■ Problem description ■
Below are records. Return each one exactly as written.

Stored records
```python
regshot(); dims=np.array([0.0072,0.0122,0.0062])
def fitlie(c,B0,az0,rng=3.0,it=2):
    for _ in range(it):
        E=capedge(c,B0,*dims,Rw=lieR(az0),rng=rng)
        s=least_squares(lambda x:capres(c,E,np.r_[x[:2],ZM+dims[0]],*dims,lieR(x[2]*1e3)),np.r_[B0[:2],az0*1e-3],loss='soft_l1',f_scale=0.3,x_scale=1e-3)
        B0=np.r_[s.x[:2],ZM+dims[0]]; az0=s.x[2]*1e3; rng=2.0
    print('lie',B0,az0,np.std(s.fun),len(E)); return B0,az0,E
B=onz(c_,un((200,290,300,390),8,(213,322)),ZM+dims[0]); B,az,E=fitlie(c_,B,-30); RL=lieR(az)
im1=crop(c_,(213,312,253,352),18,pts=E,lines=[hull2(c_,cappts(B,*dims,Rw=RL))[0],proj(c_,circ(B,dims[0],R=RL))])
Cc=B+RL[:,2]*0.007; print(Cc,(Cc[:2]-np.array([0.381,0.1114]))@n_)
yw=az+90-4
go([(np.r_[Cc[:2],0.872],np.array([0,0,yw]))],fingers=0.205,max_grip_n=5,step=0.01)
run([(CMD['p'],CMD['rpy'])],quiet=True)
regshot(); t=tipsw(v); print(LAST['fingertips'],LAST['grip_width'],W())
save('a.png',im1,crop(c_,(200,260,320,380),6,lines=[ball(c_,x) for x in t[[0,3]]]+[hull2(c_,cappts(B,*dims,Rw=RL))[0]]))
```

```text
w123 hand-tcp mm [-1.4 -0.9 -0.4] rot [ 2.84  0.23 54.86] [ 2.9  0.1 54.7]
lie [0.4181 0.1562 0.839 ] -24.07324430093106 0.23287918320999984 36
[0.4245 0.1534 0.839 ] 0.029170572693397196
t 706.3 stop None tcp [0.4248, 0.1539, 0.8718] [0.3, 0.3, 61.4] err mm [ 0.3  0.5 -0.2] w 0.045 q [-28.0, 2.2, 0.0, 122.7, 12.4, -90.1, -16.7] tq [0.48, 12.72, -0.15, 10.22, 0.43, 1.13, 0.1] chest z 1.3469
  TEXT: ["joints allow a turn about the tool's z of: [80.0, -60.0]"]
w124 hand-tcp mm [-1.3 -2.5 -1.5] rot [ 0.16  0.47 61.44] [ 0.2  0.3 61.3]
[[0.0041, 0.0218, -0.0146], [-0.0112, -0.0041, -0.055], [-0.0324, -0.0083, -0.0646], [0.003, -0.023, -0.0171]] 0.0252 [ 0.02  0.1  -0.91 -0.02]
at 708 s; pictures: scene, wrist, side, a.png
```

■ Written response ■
```python
regshot(); dims=np.array([0.0072,0.0122,0.0062])
def fitlie(c,B0,az0,rng=3.0,it=2):
    for _ in range(it):
        E=capedge(c,B0,*dims,Rw=lieR(az0),rng=rng)
        s=least_squares(lambda x:capres(c,E,np.r_[x[:2],ZM+dims[0]],*dims,lieR(x[2]*1e3)),np.r_[B0[:2],az0*1e-3],loss='soft_l1',f_scale=0.3,x_scale=1e-3)
        B0=np.r_[s.x[:2],ZM+dims[0]]; az0=s.x[2]*1e3; rng=2.0
    print('lie',B0,az0,np.std(s.fun),len(E)); return B0,az0,E
B=onz(c_,un((200,290,300,390),8,(213,322)),ZM+dims[0]); B,az,E=fitlie(c_,B,-30); RL=lieR(az)
im1=crop(c_,(213,312,253,352),18,pts=E,lines=[hull2(c_,cappts(B,*dims,Rw=RL))[0],proj(c_,circ(B,dims[0],R=RL))])
Cc=B+RL[:,2]*0.007; print(Cc,(Cc[:2]-np.array([0.381,0.1114]))@n_)
yw=az+90-4
go([(np.r_[Cc[:2],0.872],np.array([0,0,yw]))],fingers=0.205,max_grip_n=5,step=0.01)
run([(CMD['p'],CMD['rpy'])],quiet=True)
regshot(); t=tipsw(v); print(LAST['fingertips'],LAST['grip_width'],W())
save('a.png',im1,crop(c_,(200,260,320,380),6,lines=[ball(c_,x) for x in t[[0,3]]]+[hull2(c_,cappts(B,*dims,Rw=RL))[0]]))
```

```text
w123 hand-tcp mm [-1.4 -0.9 -0.4] rot [ 2.84  0.23 54.86] [ 2.9  0.1 54.7]
lie [0.4181 0.1562 0.839 ] -24.07324430093106 0.23287918320999984 36
[0.4245 0.1534 0.839 ] 0.029170572693397196
t 706.3 stop None tcp [0.4248, 0.1539, 0.8718] [0.3, 0.3, 61.4] err mm [ 0.3  0.5 -0.2] w 0.045 q [-28.0, 2.2, 0.0, 122.7, 12.4, -90.1, -16.7] tq [0.48, 12.72, -0.15, 10.22, 0.43, 1.13, 0.1] chest z 1.3469
  TEXT: ["joints allow a turn about the tool's z of: [80.0, -60.0]"]
w124 hand-tcp mm [-1.3 -2.5 -1.5] rot [ 0.16  0.47 61.44] [ 0.2  0.3 61.3]
[[0.0041, 0.0218, -0.0146], [-0.0112, -0.0041, -0.055], [-0.0324, -0.0083, -0.0646], [0.003, -0.023, -0.0171]] 0.0252 [ 0.02  0.1  -0.91 -0.02]
at 708 s; pictures: scene, wrist, side, a.png
```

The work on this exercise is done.